Dissertation Defense - Palimpsestic Blackness: Memes, Aesthetics, and Relation

Dissertation Defense - Palimpsestic Blackness: Memes, Aesthetics, and Relation
Join us on Friday, March 28 online or in-person for Rahma Haji's PhD Dissertation Defense
Palimpsestic Blackness: Memes, Aesthetics, and Relation
Dissertation Committee: GerShun Avilez, Eva Hageman, Alexis Lothian, Will Mosley, Marisa Parham, Iván A Ramos
Abstract
This dissertation focuses on the relational aesthetics of the meme to consider more broadly the history of blackness and relation. A meme can represent a sentiment or an idea, often through mechanizing humor, play, and irony. In considering the meme, I am interested in how black visual and sonic performances attend to the “feltness” or relatability of blackness. I argue that the meme, its forms, and its movements can be understood within a larger genealogy of black cultural forms. Like many genres in black musical productions, ranging from jazz, blues, Motown, gospel, R&B, and hip-hop, the meme is a practice of call-and-response. Virality is dependent upon the popularity of the image being used. The idea and emotionality of the image is predicated on the image being used. I look to contemporary black art and its expressions of abstractions and surreal articulations to situate the meme as an aesthetic form central to how we communicate and relate. To this end, I examine the performance art of Adrian Piper and the video works of Arthur Jafa. Arthur Jafa’s work in Love is the Message, The Message is Death(2016) and The White Album(2018) calls attention to affective attachments around the project of racialization and considers the logic of enjoyment and empathy through how blackness exists as a public feeling.
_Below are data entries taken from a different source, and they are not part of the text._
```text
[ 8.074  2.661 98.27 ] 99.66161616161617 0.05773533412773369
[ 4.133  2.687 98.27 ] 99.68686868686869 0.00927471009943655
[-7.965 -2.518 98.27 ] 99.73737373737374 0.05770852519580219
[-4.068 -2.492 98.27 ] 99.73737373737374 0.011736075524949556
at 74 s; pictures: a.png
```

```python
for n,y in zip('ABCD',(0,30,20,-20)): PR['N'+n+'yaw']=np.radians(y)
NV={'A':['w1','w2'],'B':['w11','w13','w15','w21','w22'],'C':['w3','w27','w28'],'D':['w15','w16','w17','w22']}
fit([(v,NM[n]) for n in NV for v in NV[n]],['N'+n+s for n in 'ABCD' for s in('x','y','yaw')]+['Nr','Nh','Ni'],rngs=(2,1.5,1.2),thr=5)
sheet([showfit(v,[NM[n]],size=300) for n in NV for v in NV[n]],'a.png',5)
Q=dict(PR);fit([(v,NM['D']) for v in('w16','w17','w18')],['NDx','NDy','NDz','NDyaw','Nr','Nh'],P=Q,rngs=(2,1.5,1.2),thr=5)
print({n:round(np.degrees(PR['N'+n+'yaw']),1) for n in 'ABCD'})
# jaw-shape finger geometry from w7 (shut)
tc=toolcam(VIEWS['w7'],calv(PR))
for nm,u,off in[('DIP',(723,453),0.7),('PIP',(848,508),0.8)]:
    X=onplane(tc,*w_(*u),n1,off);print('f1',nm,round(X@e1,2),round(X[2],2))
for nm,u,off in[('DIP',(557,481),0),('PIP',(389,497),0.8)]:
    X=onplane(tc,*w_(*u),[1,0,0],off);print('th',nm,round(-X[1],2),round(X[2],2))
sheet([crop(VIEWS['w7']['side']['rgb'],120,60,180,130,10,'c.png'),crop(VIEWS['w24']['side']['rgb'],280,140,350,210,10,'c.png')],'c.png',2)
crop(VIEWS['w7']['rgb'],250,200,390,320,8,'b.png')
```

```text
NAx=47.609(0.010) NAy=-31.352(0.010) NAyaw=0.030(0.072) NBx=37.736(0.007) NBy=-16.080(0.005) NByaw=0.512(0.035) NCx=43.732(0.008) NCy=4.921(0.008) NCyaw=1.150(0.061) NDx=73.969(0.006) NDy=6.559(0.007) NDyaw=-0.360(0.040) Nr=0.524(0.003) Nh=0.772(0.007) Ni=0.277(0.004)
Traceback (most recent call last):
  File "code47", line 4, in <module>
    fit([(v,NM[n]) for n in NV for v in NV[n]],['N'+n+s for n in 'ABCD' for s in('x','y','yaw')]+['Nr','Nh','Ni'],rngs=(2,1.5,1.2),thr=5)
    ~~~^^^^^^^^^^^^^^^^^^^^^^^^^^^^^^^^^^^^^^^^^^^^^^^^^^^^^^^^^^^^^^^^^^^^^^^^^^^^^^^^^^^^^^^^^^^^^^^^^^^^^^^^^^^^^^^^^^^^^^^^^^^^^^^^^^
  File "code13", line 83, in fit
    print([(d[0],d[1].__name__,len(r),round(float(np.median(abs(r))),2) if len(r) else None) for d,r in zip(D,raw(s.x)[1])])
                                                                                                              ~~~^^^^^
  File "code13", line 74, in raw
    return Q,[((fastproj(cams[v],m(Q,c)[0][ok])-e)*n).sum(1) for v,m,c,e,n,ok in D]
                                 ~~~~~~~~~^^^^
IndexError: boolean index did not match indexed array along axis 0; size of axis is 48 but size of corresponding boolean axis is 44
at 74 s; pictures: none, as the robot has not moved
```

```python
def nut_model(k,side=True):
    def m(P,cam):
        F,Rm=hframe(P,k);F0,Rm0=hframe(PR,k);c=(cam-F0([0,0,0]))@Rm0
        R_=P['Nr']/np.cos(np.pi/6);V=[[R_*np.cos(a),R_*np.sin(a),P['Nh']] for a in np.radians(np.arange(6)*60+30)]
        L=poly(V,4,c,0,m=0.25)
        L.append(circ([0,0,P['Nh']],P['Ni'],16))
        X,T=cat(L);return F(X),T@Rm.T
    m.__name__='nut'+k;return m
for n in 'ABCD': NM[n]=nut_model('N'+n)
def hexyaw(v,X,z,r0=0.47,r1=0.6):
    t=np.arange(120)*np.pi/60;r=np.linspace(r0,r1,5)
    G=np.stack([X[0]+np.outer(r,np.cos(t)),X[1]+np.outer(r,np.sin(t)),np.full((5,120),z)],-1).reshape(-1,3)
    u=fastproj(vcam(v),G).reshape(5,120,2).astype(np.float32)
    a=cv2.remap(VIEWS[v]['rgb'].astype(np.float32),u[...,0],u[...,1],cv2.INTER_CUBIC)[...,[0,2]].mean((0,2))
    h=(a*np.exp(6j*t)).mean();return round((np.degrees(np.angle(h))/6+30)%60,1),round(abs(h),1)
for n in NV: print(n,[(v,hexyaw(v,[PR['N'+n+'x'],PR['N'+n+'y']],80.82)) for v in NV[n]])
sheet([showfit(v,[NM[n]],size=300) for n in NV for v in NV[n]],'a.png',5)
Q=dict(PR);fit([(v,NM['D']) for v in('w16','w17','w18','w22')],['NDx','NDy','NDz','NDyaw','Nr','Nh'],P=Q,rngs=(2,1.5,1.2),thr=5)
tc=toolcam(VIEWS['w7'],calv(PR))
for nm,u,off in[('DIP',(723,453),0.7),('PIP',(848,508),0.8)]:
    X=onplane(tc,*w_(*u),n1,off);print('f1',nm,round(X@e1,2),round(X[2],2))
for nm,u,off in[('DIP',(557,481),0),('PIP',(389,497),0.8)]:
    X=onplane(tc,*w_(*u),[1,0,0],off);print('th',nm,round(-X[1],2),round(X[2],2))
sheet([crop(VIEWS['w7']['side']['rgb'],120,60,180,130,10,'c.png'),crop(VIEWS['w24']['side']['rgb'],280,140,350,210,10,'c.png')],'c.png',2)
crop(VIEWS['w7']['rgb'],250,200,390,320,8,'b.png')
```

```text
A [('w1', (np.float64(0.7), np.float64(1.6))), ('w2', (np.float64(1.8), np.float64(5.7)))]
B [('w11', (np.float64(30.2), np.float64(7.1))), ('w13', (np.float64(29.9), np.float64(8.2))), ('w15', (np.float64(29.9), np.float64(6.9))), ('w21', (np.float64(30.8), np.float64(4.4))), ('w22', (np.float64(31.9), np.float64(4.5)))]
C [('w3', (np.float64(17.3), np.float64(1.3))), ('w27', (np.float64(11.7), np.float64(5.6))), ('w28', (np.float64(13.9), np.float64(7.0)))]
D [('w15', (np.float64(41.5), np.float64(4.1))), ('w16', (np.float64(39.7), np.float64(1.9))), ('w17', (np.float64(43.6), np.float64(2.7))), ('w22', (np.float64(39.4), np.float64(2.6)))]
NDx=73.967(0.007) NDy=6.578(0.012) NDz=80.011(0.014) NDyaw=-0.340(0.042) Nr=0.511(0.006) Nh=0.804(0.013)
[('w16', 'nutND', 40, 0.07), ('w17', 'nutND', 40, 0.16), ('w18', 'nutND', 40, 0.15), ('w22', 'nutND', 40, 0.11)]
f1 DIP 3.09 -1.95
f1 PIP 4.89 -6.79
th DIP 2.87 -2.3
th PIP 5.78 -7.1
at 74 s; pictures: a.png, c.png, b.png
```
Piper’s works–Calling Cards 1 & 2(1986-1990), Funk Lessons(1982-1984) and Thwarted Projects, Dashed Hopes, A Moment of Embarrassment(2012)– underscore the various assumptions of the project of racialization and gendering and how ultimately, these assumptions inhibit relationality. Furthermore, her works attend to the affective dimension of race through mechanizing irony, play, discomfort, shock, shame, and absurdity in embodied and relational performance. In Piper and Jafa’s works, I am especially interested in how they privilege the experiential instead of just the ontological. I contend that by studying the aforementioned artist’s works through memetic aesthetics, we can analyze the performativity and contingency of identity.